American actor and comedian (born 1978)

Kenan Thompson (/ki:nən/ KEE-nən; born May 10, 1978) is an American actor and comedian. He has been a cast member on the NBC sketch comedy series Saturday Night Live since 2003, making him the longest-tenured cast member in the show's history. He was also the first regular cast member born after the show's premiere in 1975. Outside of SNL, Thompson starred on NBC's sitcom Kenan from 2021 to 2022.

Thompson began his acting career in the early 1990s, and was an original cast member of Nickelodeon's sketch comedy series All That from 1994–2000, where he often collaborated with co-star Kel Mitchell. Beginning in 1996, they starred in their own sitcom Kenan & Kel (1996–2000). Thompson also had roles in The Mighty Ducks franchise, Good Burger and its sequel Good Burger 2, and as the title character in the 2004 film Fat Albert. His voice acting work includes Space Chimps (2008), Rock Dog (2016), The Grinch (2018) and Wonder Park (2019).

He has been nominated six times for a Primetime Emmy Award for his work on SNL, winning once.
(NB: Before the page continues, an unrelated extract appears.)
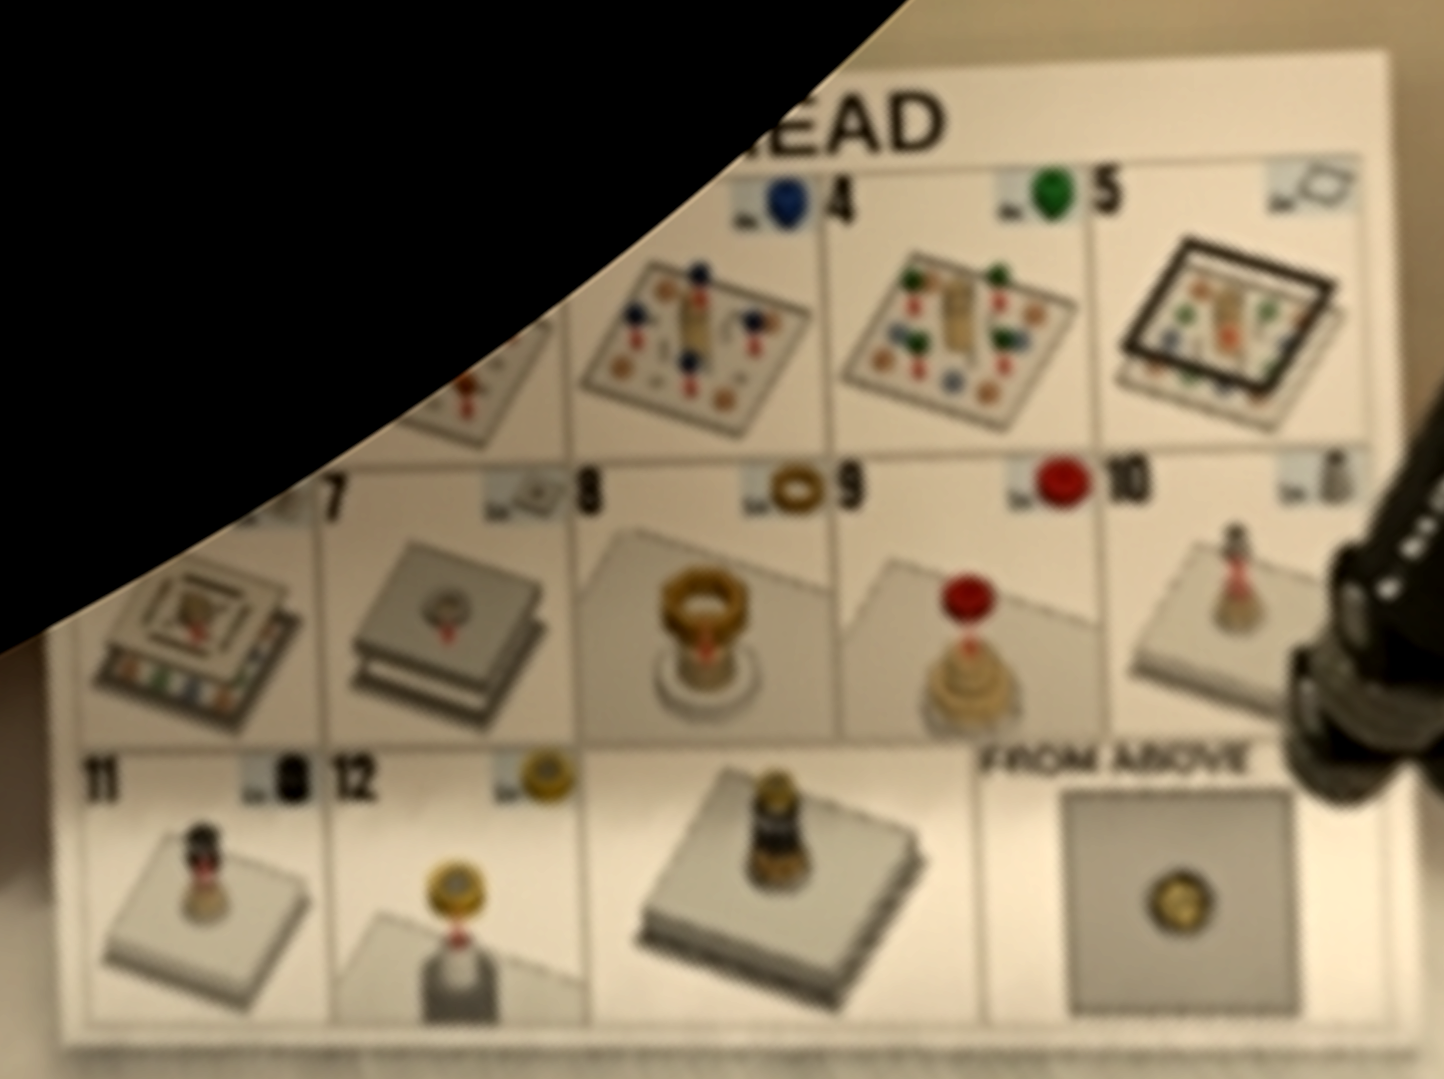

He is ranked at No. 88 on VH1's 100 Greatest Teen Stars.

==Early life==
Thompson was born on May 10, 1978, in Columbus, Ohio. His parents are Fletcher and Elizabeth Ann Thompson. He has two siblings: an older brother and a younger sister. His family moved to Atlanta, Georgia, when he was 9 months old. Thompson's mother enrolled him in acting classes at age five. His first role as Toto in a church production of The Wiz had no lines. He continued acting throughout his youth, appearing in school plays such as The Gingerbread Duck. He auditioned for a theater company, The Youth Ensemble of Atlanta (YEA). As a child, he was a fan of The Price Is Right, which he has called "my first love" and "very joyful viewing" that shaped his acting style.

==Career==
===1994–2002: Breakthrough with Kenan & Kel ===
One of Thompson's earliest roles was as an entertainment reporter for CNN's "Real News for Kids". He went on to star in the original run of All That for its first five seasons, playing such characters as Principal Pimpell, Miss Piddlin, Pierre Escargot, and Superdude. He starred as Kenan Rockmore on Nickelodeon's Kenan & Kel from 1996 to 2000, mostly while still working on All That. He began acting in his first film, D2: The Mighty Ducks, while attending Tri-Cities High School, a visual and performing arts magnet school in East Point, Georgia.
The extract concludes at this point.